世界を駆けるバイクライダー・賀曽利隆(かそりたかし)。地球をくまなく走り続けるカソリの”旅の軌跡”をまとめていきます。

「東海道53次・復路編」(13)蒲原宿→沼津宿

 蒲原宿を出発すると、「間の宿」の岩淵を通り、旧国道1号の富士川橋で富士川を渡る。富士川橋からは富士山がよく見えた。旧東海道で吉原宿に入っていく。

 ここでは、赤信号で止まった交差点で、たまたま自転車にのった警官にネチネチネチネチいわれた。ぼくもいけなかったのだが、止まろうか突っ切ろうか迷ってしまい、ブレーキをかけるのが遅れてしまった。そのため、横断歩道を過ぎたところでアドレスを停めてしまった。そこへ自転車に乗った警官がやってきた。

「横断歩道の手前で止まりなさい」

 いやー、ごもっとも、ごもっとも。

「信号無視で切符を切ってもいいんだよ」

 と、違反切符をちらつかせる。

「すいません、すいません」の平身低頭作戦で何とか、違反切符は切られずにすんだが、そのあとしばらくは気分がムシャクシャしてならなかった。

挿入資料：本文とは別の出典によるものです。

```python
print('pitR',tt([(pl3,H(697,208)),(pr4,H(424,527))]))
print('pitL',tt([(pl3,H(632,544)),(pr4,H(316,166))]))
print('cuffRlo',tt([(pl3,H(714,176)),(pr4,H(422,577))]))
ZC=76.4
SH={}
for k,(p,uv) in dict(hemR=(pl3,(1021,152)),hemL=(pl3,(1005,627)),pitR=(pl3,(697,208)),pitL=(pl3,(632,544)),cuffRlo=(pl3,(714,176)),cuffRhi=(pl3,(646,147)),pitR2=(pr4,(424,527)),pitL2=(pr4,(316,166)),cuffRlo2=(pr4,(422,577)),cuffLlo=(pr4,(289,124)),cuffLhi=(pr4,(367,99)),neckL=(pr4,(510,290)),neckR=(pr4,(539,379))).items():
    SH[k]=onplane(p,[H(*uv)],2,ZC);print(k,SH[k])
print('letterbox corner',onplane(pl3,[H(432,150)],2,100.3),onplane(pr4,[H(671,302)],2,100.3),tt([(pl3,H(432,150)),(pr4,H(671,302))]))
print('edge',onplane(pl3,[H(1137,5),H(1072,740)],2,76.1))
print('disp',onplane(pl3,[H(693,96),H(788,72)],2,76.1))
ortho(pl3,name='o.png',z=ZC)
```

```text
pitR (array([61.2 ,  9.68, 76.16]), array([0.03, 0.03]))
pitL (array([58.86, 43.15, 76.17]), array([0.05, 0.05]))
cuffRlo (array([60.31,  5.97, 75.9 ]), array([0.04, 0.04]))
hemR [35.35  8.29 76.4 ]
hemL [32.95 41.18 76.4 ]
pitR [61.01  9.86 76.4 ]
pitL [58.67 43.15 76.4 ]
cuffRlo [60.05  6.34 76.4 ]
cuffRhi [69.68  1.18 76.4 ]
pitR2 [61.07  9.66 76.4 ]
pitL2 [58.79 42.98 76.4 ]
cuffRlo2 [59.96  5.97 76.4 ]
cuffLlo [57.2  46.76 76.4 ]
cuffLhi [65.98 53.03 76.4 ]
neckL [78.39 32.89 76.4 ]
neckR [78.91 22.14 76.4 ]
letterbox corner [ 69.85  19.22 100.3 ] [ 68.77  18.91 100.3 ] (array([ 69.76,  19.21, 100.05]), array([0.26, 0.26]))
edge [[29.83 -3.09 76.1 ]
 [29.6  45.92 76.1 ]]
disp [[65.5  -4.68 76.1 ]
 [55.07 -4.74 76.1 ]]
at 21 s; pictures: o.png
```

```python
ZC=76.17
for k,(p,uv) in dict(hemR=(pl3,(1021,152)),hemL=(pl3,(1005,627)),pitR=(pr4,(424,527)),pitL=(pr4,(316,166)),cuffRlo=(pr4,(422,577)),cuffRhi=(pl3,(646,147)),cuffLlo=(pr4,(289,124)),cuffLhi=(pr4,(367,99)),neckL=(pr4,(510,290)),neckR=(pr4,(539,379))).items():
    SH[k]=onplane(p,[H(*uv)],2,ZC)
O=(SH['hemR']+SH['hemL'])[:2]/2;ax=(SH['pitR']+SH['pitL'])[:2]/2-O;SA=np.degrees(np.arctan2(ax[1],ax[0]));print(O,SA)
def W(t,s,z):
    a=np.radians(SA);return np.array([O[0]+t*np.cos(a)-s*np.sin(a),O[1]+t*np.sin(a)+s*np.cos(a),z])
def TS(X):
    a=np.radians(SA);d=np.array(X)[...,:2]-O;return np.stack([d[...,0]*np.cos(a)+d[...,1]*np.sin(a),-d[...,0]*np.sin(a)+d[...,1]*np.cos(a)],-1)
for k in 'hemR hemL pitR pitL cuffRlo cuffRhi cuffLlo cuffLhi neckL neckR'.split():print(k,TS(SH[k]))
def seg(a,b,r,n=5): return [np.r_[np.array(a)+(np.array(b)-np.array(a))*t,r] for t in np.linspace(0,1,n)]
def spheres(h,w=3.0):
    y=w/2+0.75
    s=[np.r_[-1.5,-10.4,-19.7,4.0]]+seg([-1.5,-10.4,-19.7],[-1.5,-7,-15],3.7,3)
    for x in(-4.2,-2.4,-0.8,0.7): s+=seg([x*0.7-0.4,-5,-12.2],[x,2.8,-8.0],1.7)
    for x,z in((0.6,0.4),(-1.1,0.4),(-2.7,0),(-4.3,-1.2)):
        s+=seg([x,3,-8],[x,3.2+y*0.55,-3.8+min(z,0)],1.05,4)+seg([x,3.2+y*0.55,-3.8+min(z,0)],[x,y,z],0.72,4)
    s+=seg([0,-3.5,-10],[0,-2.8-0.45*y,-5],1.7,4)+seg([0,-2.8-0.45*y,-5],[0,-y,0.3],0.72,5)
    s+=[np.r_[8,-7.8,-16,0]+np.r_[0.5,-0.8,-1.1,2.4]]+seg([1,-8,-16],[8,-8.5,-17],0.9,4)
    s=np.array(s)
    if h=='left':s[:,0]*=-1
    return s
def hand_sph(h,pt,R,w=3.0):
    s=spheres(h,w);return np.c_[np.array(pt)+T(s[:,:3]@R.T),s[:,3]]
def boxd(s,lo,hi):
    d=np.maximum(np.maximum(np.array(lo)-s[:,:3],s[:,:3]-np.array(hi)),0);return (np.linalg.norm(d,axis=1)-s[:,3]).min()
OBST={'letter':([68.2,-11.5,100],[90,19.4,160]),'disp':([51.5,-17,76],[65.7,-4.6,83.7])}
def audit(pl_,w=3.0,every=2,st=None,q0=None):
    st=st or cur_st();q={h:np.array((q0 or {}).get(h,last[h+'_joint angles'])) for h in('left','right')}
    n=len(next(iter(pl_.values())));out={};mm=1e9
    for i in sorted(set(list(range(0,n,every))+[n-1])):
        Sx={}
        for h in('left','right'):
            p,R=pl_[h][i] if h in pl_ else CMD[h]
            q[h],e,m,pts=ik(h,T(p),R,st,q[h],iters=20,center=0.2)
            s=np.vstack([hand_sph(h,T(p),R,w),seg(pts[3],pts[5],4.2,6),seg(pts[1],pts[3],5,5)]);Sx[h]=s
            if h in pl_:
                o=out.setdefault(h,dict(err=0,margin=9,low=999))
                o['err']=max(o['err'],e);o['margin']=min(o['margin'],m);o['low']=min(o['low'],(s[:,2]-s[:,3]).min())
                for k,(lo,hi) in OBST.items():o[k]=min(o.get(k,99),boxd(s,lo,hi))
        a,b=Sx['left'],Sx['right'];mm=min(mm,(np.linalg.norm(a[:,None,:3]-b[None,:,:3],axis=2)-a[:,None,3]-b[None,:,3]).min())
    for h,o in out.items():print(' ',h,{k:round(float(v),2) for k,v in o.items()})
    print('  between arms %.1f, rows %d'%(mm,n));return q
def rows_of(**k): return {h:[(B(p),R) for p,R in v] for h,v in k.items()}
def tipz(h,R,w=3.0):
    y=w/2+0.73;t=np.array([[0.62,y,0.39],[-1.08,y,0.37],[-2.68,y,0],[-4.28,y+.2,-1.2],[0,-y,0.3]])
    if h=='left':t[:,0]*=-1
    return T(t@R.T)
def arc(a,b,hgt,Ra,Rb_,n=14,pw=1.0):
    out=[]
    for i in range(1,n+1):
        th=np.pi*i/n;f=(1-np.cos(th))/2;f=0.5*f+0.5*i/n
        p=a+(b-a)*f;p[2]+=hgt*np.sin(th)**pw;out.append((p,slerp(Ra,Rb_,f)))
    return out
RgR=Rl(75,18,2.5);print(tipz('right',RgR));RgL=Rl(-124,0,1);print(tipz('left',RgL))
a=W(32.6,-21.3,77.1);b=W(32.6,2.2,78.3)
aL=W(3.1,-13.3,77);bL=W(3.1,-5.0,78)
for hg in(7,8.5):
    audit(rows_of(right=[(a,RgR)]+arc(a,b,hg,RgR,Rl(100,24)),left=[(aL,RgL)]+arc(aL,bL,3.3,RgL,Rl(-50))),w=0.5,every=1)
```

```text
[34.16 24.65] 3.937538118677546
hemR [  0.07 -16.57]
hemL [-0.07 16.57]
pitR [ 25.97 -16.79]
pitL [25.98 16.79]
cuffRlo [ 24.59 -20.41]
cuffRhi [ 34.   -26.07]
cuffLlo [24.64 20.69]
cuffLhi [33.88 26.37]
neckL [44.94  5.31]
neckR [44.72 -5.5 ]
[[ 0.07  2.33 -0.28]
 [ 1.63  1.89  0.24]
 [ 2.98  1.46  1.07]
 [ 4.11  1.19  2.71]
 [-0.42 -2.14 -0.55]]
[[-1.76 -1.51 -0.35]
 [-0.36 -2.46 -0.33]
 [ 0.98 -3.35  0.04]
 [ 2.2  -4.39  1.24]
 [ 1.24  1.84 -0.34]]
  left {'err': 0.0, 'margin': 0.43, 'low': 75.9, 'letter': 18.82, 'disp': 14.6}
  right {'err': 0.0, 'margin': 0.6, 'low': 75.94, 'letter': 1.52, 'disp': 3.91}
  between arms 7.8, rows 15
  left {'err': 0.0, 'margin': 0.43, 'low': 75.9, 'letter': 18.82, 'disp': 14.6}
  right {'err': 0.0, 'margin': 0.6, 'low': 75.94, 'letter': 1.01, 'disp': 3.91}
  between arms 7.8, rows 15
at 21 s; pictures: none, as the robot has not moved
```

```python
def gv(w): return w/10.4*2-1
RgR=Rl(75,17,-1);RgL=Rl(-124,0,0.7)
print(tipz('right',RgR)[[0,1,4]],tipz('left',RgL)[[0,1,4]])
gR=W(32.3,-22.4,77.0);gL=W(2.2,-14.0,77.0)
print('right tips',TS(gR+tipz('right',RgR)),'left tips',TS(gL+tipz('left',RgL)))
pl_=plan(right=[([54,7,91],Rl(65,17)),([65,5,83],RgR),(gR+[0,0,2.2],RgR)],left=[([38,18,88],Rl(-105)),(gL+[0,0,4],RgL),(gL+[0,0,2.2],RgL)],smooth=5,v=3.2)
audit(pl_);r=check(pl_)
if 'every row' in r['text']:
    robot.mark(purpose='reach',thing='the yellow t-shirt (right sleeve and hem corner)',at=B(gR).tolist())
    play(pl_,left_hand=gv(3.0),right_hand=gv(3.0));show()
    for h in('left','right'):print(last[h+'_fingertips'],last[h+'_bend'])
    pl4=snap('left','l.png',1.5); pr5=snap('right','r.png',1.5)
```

 国道139号を横切り、岳南鉄道吉原本町駅前を通る。このあたりがかつての吉原宿(新吉原宿)の中心。だが、東海道に遺構は何もない。今では吉原の商店街になっている。

 ここから往路編のときには立ち止まったJRの吉原駅へ。このあたり一帯がもともとの吉原宿で「元吉原」と呼ばれている。高波の被害をたびたび受け、中吉原から新吉原へと吉原宿は内陸へ、内陸へと移っていった。

 ところで、新吉原宿から元吉原宿の間には「東海道左富士」の碑が立っている。道が大きく曲がっているため、江戸から京都に向かう途中、ここからは富士山が左手に見える。東海道中、唯一の、進行方向左手に見える富士山だ。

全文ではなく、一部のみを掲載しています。